From back in February, The Smarter You Are, the Less You Click, in ReadWriteWeb. It begins,

If the latest numbers from online ad network Chitika are anything to go by, then we may well be on our way to the world of Idiocracy. According to the study, which compared click through rates to college education, the less educated your audience, the more likely they are to click through on an advertisement.

While this may be good news for some, it certainly seems to spell doom for supporting intelligent content through advertising.

From almost ten years back, Andrew Odlyzko’s Content is not king. Way ahead of its time, even if current winds continue to blow against his vectors. Andrew concludes,

General connectivity is likely to lead to demands for symmetrical links on the Internet. Hence fiber to the home may be needed sooner than is generally expected.

Whether content is king or not has direct relevance for the question of whether the Internet will continue to be an open network, or whether it will be balkanized.
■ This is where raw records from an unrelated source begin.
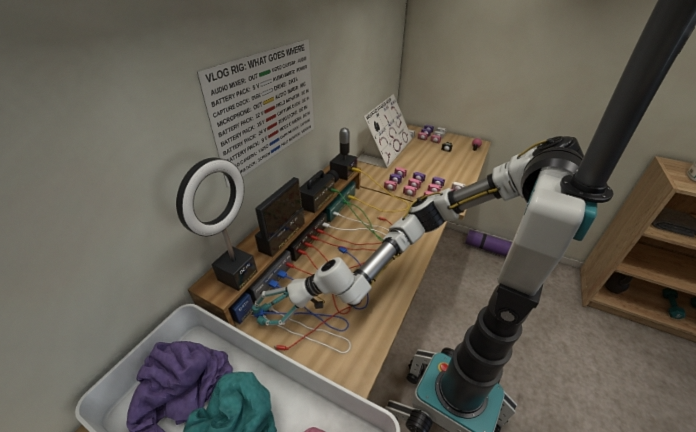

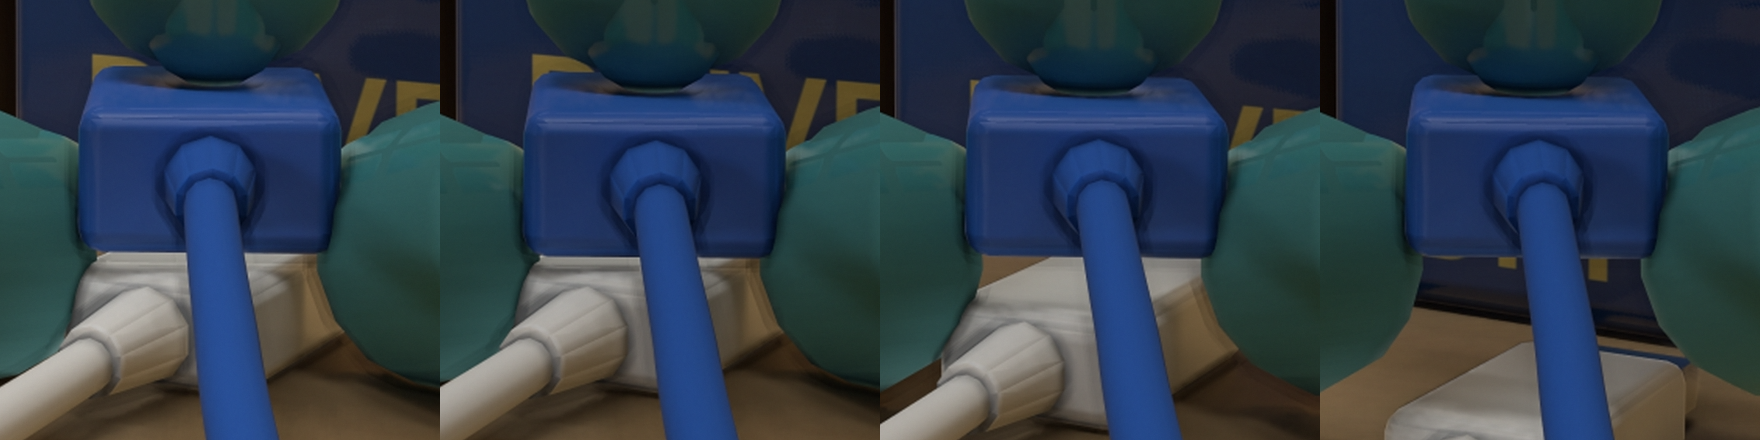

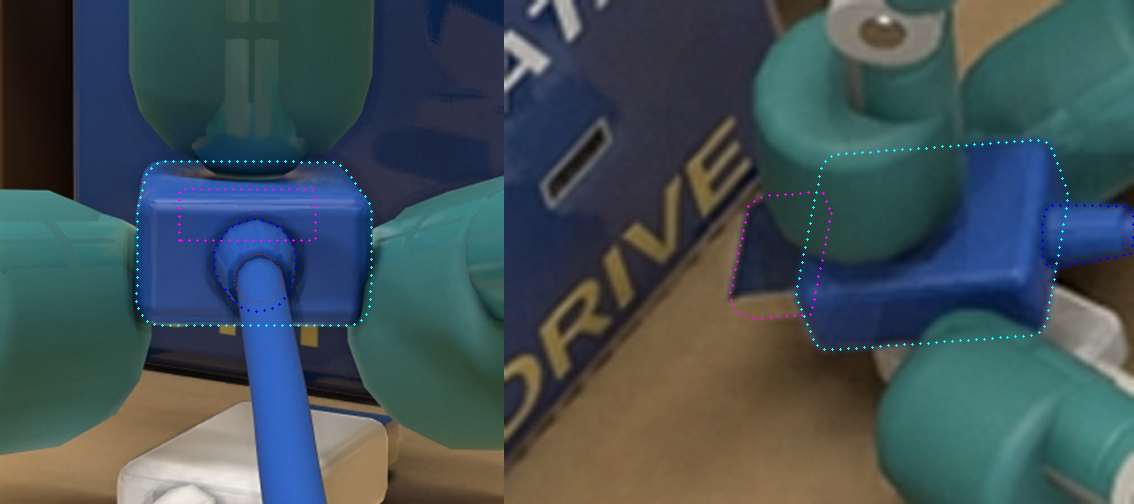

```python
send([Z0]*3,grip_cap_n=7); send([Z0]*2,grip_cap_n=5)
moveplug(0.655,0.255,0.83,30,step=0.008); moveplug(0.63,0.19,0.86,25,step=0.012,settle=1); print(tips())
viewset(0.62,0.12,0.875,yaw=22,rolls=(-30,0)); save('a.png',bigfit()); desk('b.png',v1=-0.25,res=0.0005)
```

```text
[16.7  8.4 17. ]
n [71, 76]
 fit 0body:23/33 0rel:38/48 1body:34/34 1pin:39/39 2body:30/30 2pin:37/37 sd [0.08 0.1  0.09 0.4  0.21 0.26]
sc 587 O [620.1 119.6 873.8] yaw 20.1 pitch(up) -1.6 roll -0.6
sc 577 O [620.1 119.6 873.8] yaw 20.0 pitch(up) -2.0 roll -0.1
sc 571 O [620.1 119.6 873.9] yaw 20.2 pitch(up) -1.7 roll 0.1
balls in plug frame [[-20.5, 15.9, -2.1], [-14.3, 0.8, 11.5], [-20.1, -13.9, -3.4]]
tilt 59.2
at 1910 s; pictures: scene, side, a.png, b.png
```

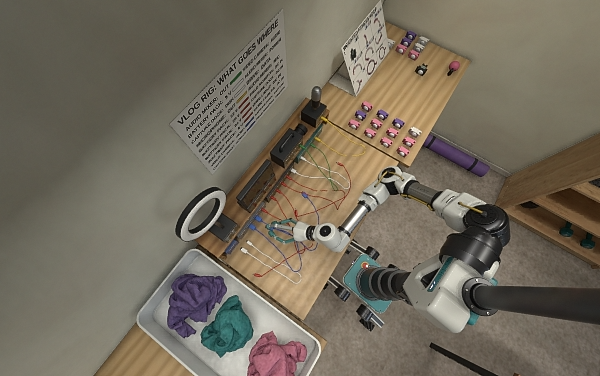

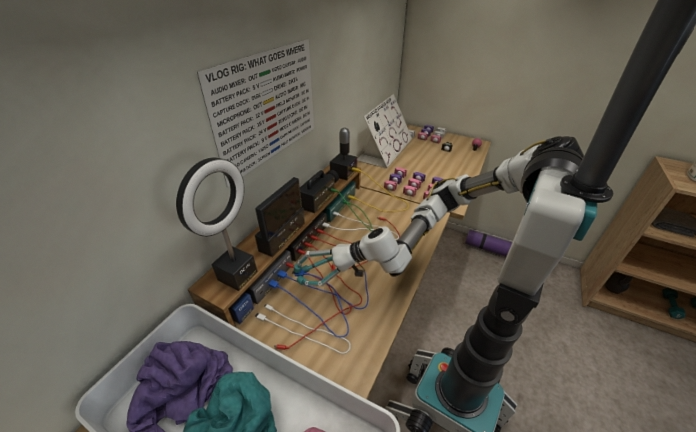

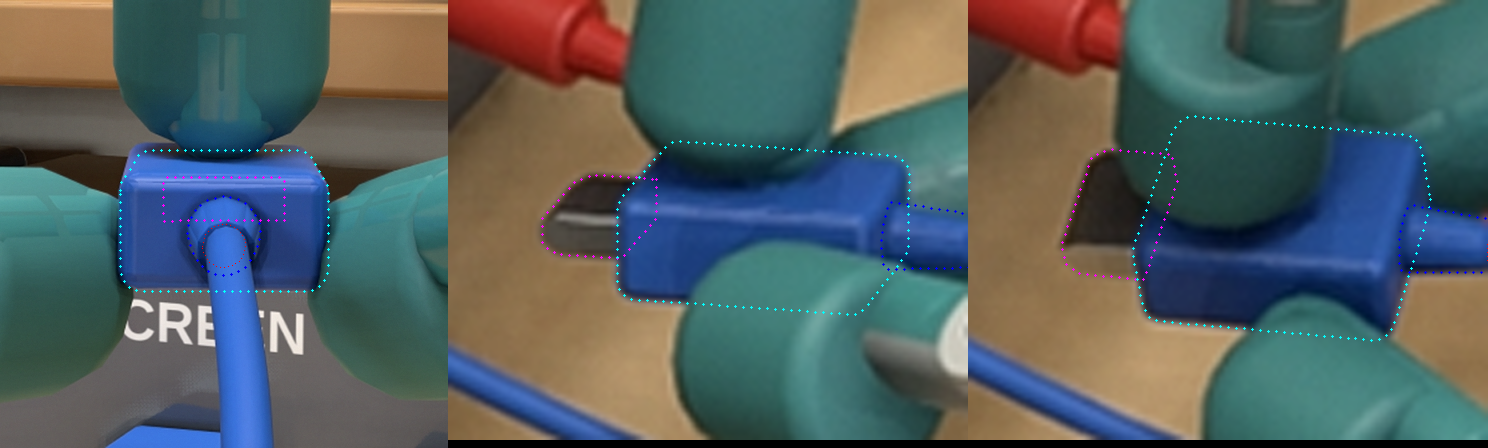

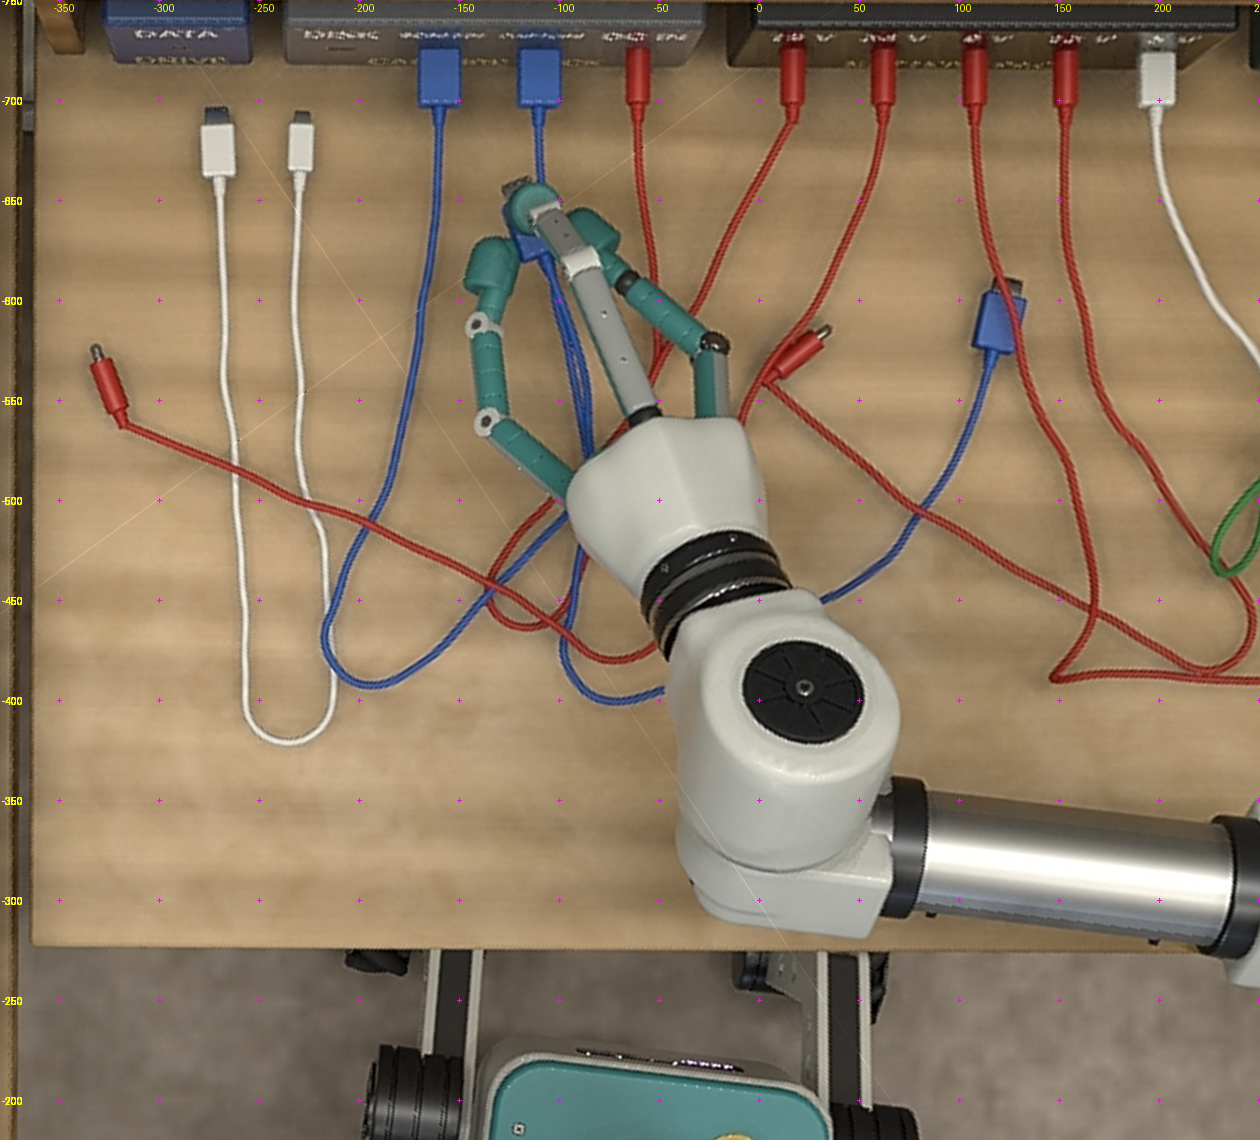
If content were to dominate, then the Internet would be primarily a broadcast network. With value proportional to the number of users, there would be few inherent advantages to an open network. The sum of the values of several completely or partially separate networks would be the same as of a unified network. On the other hand, if point-to-point communications were to dominate, and if Metcalfe’s Law were to hold, there would be strong economic incentives to a unified network without barriers. This is considered more fully in Section 4 of [Odlyzko3]. The general conclusion there is that even though Metcalfe’s Law is not fully valid, the incentives to maintain an open network are likely to be very strong. This will be largely because content is not king, and effective point-to-point communication will demand easy interconnection.
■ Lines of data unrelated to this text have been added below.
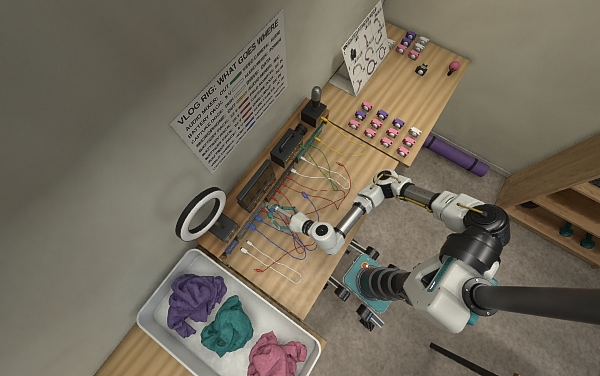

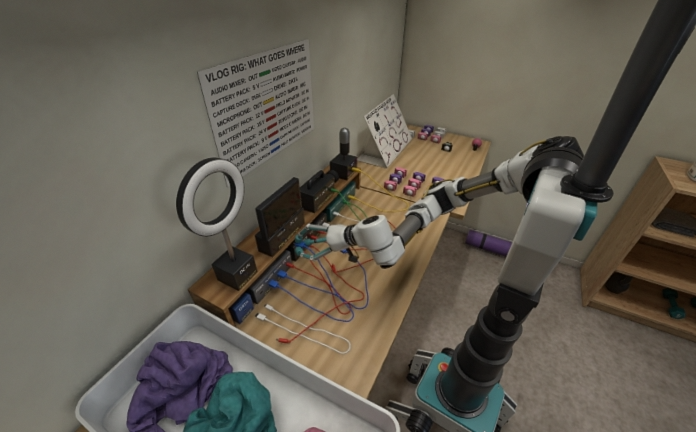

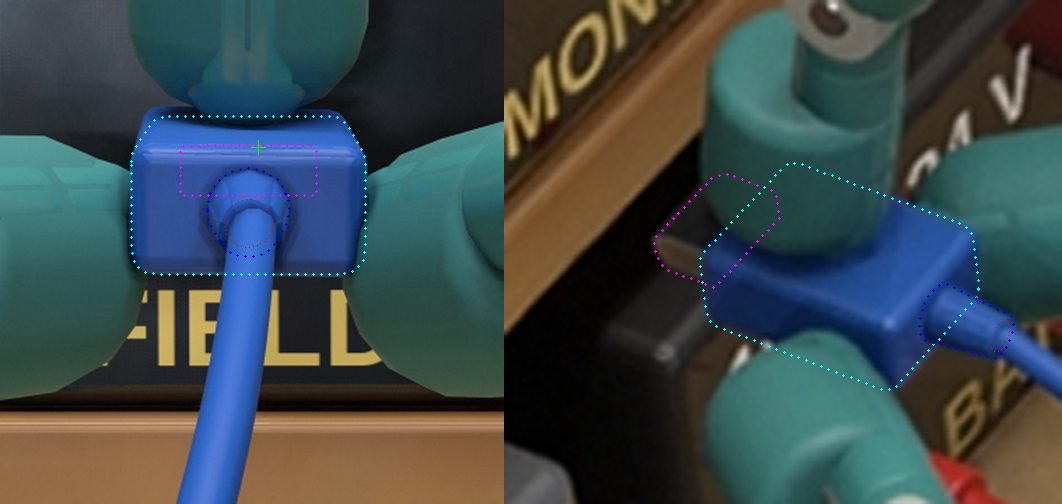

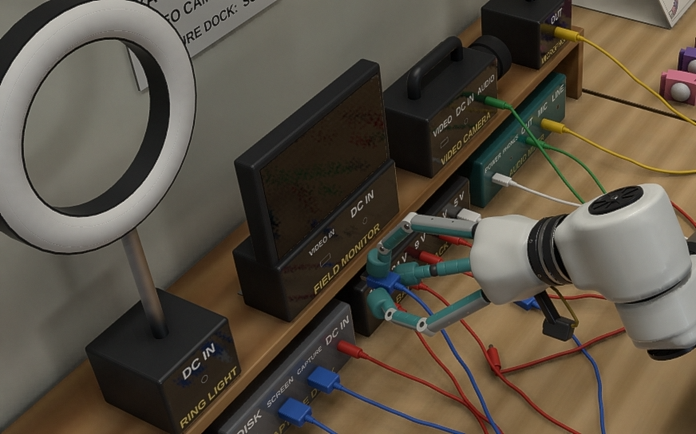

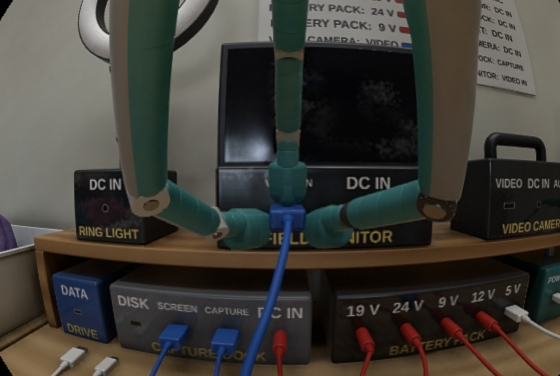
An extreme form of the “content is king” position, but one that is shared by many people, and not just in the content industry, was expressed recently by the head of a major music producer and distributor:

“What would the Internet be without “content?” It would be a valueless collection of silent machines with gray screens. It would be the electronic equivalent of a marine desert – lovely elements, nice colors, no life. It would be nothing.” [Bronfman]The author of this claim is facing the possible collapse of his business model. Therefore it is natural for him to believe this claim, and to demand (in the rest of the speech [Bronfman]) that the Internet be designed to allow content producers to continue their current mode of operation. However, while one can admire the poetic language of this claim, all the evidence of this paper shows the claim itself is wrong. Content has never been king, it is not king now, and is unlikely to ever be king. The Internet has done quite well without content, and can continue to flourish without it. Content will have a place on the Internet, possibly a substantial place. However, its place will likely be subordinate to that of business and personal communication.

From GBN: The Evolving Internet: Driving Forces, Uncertainties and Scenarios to 2025. Specifically,

One scenario describes a familiar roadmap in which the Internet continues on its trajectory of unbridled expansion and product and service innovation. The other three challenge that future, and in the process illuminate various risks and opportunities that lie ahead for both business leaders and policy makers. These scenarios are:

Fluid Frontiers: The Internet is pervasive and technology makes connectivity and devices more and more affordable.

Insecure Growth: Users—individuals and business alike—are scared away from intensive reliance on the Internet as cyber-attacks and security lapses proliferate.

Short of the Promise: Prolonged economic stagnation and protectionism slow the Internet’s spread and potential.

Bursting at the Seams: The ubiquitous Internet is a true success story…until capacity bottlenecks create a gap between big expectations and a more modest reality of Internet use.

I had more on this list, but somehow the post got truncated, and I’m too busy now to find Humpty’s parts. So this will have to do.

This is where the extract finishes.